Reason allows one to differentiate between the good and the bad; it is the source of the morality of natural law. Natural law is consequently not impressed by God as a special part of our nature but stems from Man’s use of reason. Is it not, therefore, merely an extension of positive law, written and legislated by individual reason? Not quite. One does not need always need reason to distinguish good from bad; some acts are obvious to us. For example, charity will always be viewed as good, murder always as bad—reason does not show this, but it looks obvious by “nature.”

Yet, as we have seen, it is reason that illuminates the “good” and “bad” in nature and thereby forms what we consider natural law. We might conjecture a naturalistic explanation of how the use of reason led to a seemingly innate sense of morality. In the earliest communities, humans were like beasts—nothing was considered good “in of itself.” However, through reason, humans managed to distinguish good from bad, understanding that arbitrary murder, for example, is not conducive to the collective good. What was abstract over generations became concrete—internalized, to use the sociological term—to the point where the “bad” is obvious and the “good” explicit in the most basic of matters. 

So natural law does seem to exist, though not in the way some previous interpreters suggested (i.e., the presence of God as the ultimate source of our morality). But what about natural rights? That humans possess these natural rights outside of the scope of the sovereign is more of a new idea, a product of the struggle against absolute monarchy in the late 17th and 18th centuries. It arose out of the notion of the “state of nature”—a time marked by the absence of a State. In this framework, Man was free for there was no coercive power to subdue his liberty. Yet the arbitrary character of the state of nature—there were no limitations on liberty, meaning one’s liberty could override another’s—gave way to the presence of the State, established by an intangible social contract between the people and the sovereign, which offered protection and the implementation of law and order. 

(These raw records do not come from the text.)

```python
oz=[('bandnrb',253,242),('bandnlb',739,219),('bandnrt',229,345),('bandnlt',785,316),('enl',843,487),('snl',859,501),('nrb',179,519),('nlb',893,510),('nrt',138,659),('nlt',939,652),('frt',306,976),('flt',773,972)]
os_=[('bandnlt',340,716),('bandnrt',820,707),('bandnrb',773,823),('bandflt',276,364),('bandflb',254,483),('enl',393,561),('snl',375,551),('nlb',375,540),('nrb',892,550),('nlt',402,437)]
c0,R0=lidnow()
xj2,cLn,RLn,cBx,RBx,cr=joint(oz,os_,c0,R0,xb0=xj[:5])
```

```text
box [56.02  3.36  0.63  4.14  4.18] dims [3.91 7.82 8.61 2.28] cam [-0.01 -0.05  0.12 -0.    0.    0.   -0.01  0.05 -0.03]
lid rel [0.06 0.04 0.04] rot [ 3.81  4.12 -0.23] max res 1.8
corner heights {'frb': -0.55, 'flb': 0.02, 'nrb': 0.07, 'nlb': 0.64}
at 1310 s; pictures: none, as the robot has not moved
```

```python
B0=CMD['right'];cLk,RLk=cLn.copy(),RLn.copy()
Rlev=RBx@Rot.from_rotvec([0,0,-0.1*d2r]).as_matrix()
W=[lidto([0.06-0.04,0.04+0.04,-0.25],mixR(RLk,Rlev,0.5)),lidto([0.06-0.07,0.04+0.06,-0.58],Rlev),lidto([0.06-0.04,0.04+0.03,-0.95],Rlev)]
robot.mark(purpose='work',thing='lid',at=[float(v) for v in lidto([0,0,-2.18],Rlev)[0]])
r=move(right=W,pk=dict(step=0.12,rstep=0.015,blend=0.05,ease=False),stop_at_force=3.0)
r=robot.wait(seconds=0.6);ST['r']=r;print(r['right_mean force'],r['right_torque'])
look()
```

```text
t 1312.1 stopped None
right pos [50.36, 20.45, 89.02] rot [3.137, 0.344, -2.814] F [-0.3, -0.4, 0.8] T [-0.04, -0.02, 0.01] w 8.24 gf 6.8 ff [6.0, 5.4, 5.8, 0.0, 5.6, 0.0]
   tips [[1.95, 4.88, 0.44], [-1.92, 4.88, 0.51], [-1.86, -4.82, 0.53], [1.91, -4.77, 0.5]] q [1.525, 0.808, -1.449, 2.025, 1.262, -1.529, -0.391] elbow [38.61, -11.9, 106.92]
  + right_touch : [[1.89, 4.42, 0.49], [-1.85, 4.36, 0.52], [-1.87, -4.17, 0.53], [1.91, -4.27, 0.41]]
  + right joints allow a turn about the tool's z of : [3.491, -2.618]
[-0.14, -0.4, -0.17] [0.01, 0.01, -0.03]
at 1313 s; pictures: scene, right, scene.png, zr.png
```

But there are several difficulties with this notion. For one thing, how do we know these rights truly existed in nature? The state of nature appears, in reality, to be closer to Hobbes’s view of a ‘’state of war’’ than a Rousseauian paradise where people live in harmony. Perhaps the very notion of “rights” and “liberties” stems from the State—we are not free until we enter the polis and form a legal community. But ascribing fundamental, natural rights such as the freedom of speech, the right of association, freedom of conscience, and even private property to the State is a dangerous task, for it supposes that since the State provides these rights, it also has the authority to strip individuals of them at its will. Thus, the concept of natural rights arising from the state of nature serves more of a theoretical, rather than historical, purpose: we must imagine a theoretical sphere where humans were free from the constraints of any authority, and that this sphere is the natural sphere, and that government cannot infringe upon it except by the due process of law. In this sense, a country’s constitution is not Man conquering the state of nature—the establishment of a government. While the creation of a government is certainly part of the constitution, its recognition of natural rights, expressed in a ‘’Bill of Rights,’’ becomes the formal extension into a legal community of the freedom Man enjoys in nature.

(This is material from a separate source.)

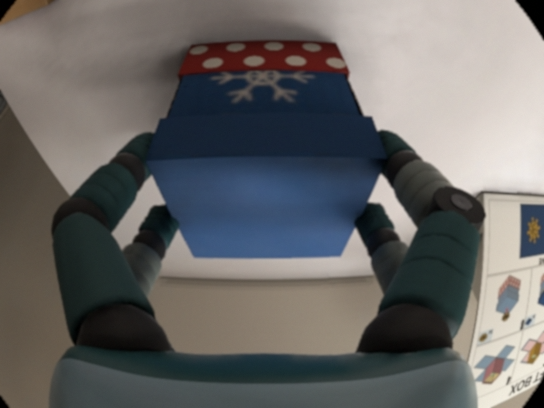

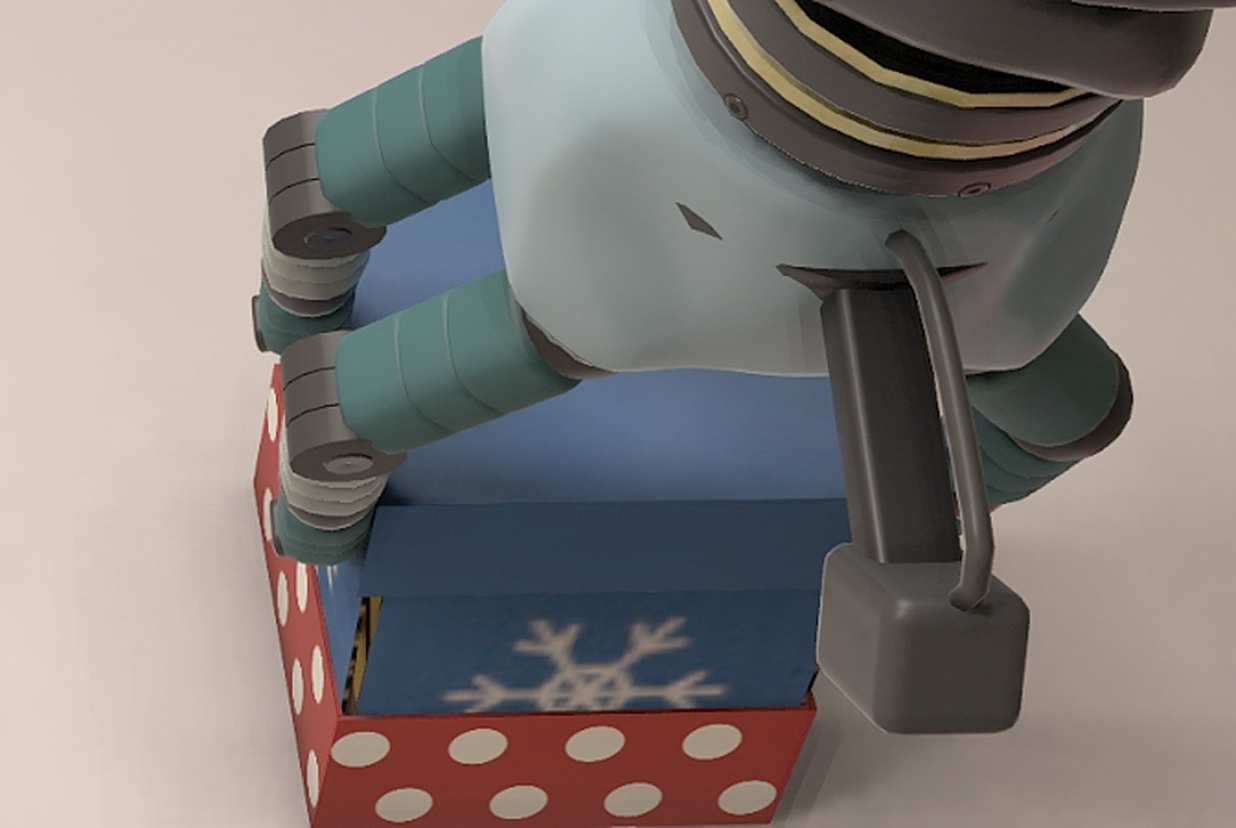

It seems natural law, albeit problematic in some aspects, does provide a solid foundation for contemporary concerns about human rights and the extent of government authority. The humanist and liberal concern for the self-fulfillment of the individual can only be realized through the recognition of natural rights; it is only when we are free that we can choose our destiny and live in harmony. The liberal concern for individual fulfillment merges with the natural law tradition in the creation of a constitution, which provides the formal extension of natural rights into the sphere of government as established by the social contract between individuals and the State.